3. Wayang kulit pada zaman kerajaan islam
4. Wayang di dunia Internasional
Ragam Wayang di Nusantara
Merujuk tulisan Pandam Guritno (1988) dalam karyanya Wayang, Kebudayaan Indonesia dan Pancasila disebutkan, di Indonesia khususnya di Jawa, Bali, Lombok, Kalimantan, dan Sumatra terdapat puluhan model atau jenis wayang.
Guritno merujuk pada Prof Dr L Serrurier, Direktur Museum Etnografi di Leiden, yang pada akhir abad ke 19 melakukan survei tentang jenis-jenis wayang di Pulau Jawa. Hasil penelitiannya diterbitkan dengan judul De Wajang Poerwa pada 1896. Menurut Serrurier, jenis-jenis wayang yang dikenal di Pulau Jawa ketika itu, ialah: yaitu wayang beber, wayang gedog, wayang golek, wayang jemblung, wayang kalithik (klithik), wayang karucil (krucil), wayang langendria, wayang lilingong, wayang lumping, wayang madya, wayang pegon, wayang purwa, wayang puwara, wayang sasak, wayang topeng, dan wayang wong atau wayang orang.
Pada deretan nama-nama wayang di atas, Guritno menambahkan beberapa jenis atau model wayang lain, seperti wayang gambuh, wayang parwa, dan wayang ramayana di Bali; wayang sasak di Lombok; wayang banjar di Kalimantan; wayang palembang di Sumatra; juga wayang jemblung di Banyumas; tak terkecuali pun bisa disebutkan wayang kancil, wayang pancasila atau wayang suluh; wayang wahyu; dan lain sebagainya.
Sedangkan berdasarkan aktor utamanya, maka jenis atau tipe-tipe wayang bisa digolongkan menjadi lima kelompok, yaitu, pertama, wayang kulit, pemain di panggung ialah boneka dua dimensi, terbuat dari kulit atau tulang.

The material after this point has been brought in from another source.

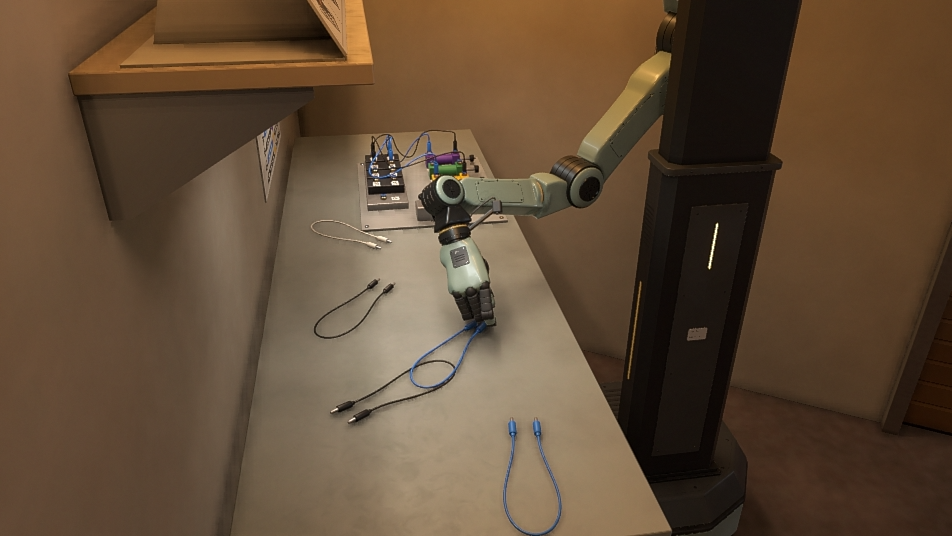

Kedua, wayang golek, pemain di panggung ialah boneka-boneka tiga dimensi yang terbuat dari kayu. Ketiga, wayang wong atau orang, pemain di panggung ialah orang. Keempat, wayang beber, pemain hanya dilukiskan di atas kertas lebar yang digulung dan direntang (dibeber) saat pertunjukan. Kelima atau terakhir, wayang klithik, pemain di panggung ialah boneka-boneka terbuat dari kayu pipih.

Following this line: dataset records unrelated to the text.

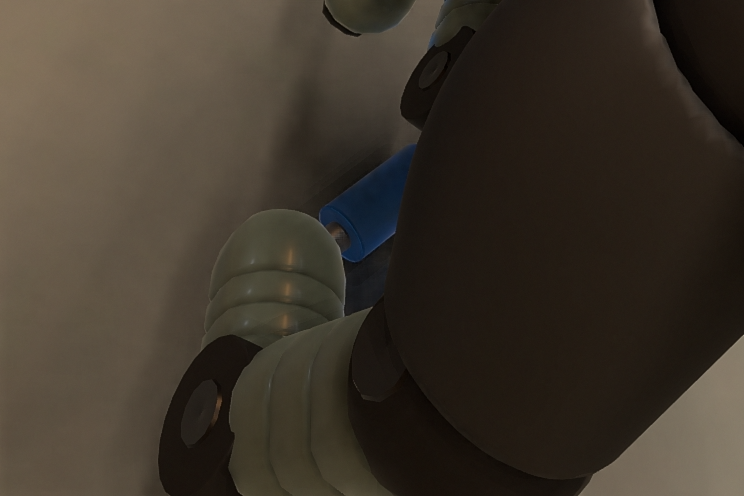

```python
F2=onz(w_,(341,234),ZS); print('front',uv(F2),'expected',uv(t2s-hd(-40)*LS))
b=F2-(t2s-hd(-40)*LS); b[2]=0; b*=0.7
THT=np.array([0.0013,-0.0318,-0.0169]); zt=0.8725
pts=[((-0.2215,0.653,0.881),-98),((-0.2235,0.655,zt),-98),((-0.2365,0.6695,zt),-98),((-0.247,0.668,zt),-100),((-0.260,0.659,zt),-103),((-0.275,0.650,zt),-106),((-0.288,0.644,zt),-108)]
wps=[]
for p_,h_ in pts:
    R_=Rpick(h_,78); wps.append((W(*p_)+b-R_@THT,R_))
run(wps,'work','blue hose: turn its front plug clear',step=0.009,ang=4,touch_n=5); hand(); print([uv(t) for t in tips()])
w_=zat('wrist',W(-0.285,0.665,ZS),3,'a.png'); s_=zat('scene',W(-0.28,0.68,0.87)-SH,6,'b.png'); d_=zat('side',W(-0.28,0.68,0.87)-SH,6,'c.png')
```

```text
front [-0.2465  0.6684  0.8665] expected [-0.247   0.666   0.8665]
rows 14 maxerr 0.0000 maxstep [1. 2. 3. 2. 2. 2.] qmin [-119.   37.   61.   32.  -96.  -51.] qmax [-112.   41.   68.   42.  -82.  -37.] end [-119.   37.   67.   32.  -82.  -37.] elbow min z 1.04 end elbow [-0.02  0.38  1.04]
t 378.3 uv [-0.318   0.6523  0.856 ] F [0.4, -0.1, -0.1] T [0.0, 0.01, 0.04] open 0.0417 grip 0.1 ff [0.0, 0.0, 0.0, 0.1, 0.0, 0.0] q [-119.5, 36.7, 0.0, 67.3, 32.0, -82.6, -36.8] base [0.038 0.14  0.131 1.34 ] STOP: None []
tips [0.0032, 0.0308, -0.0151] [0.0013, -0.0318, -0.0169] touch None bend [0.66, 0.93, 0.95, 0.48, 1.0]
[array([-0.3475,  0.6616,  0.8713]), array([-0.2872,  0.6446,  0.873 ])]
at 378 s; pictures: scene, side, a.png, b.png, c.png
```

Jenis-jenis Wayang yang Paling Populer, Kekayaan Budaya Indonesia
- Wayang Kulit
- Wayang Kulit
- Wayang Golek
- Wayang Wong atau Wayang Orang
- Wayang Beber
- Wayang Klitik
- Wayang Suket
- Wayang Wong atau Wayang Orang
- Wayang Beber
- Wayang Klitik
- Wayang Suket
Sumber informasi/sumber referensi bacaan:
-https://id.m.wikipedia.org/wiki/Wayang (senin,10 februari 2020 pukul 11.10, Jakarta).
-https://ilmuseni.com/seni-pertunjukan/sejarah-wayang-kulit (senin, 10 februari 2020 pukul 11.11, Jakarta).
-https://www.indonesia.go.id/ragam/seni/seni/keragaman-wayang-indonesia (senin, 10 februari 2020 pukul 11.12, Jakarta).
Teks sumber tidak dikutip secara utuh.